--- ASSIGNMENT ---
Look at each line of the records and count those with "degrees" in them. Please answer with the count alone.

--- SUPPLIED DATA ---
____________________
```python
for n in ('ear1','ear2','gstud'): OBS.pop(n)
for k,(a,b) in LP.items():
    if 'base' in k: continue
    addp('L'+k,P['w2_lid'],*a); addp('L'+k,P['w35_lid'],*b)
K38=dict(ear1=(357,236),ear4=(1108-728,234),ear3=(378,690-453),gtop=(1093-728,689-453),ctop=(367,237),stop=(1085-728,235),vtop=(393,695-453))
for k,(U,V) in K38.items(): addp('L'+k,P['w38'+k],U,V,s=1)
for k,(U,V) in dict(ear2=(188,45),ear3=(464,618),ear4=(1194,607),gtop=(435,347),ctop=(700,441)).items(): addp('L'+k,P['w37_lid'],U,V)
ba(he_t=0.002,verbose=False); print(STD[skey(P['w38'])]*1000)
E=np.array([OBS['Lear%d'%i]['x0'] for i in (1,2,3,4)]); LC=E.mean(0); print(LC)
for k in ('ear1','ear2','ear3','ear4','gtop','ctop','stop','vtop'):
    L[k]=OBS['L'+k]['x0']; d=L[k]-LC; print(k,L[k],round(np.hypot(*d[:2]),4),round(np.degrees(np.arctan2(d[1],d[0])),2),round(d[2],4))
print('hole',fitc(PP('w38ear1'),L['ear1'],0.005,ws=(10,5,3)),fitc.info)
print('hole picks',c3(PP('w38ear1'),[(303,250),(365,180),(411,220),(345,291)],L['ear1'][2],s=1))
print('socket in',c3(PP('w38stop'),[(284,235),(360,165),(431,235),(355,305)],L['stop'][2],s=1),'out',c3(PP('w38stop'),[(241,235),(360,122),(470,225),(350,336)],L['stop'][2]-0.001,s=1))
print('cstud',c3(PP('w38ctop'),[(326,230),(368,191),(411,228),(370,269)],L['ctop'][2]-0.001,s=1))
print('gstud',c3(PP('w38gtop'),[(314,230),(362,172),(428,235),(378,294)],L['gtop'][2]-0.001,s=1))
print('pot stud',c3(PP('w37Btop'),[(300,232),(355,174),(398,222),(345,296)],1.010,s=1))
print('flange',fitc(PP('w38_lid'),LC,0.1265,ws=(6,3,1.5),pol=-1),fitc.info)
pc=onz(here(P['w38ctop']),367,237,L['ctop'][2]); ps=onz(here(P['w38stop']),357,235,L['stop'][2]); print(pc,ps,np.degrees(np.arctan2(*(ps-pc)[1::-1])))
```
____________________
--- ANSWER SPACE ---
2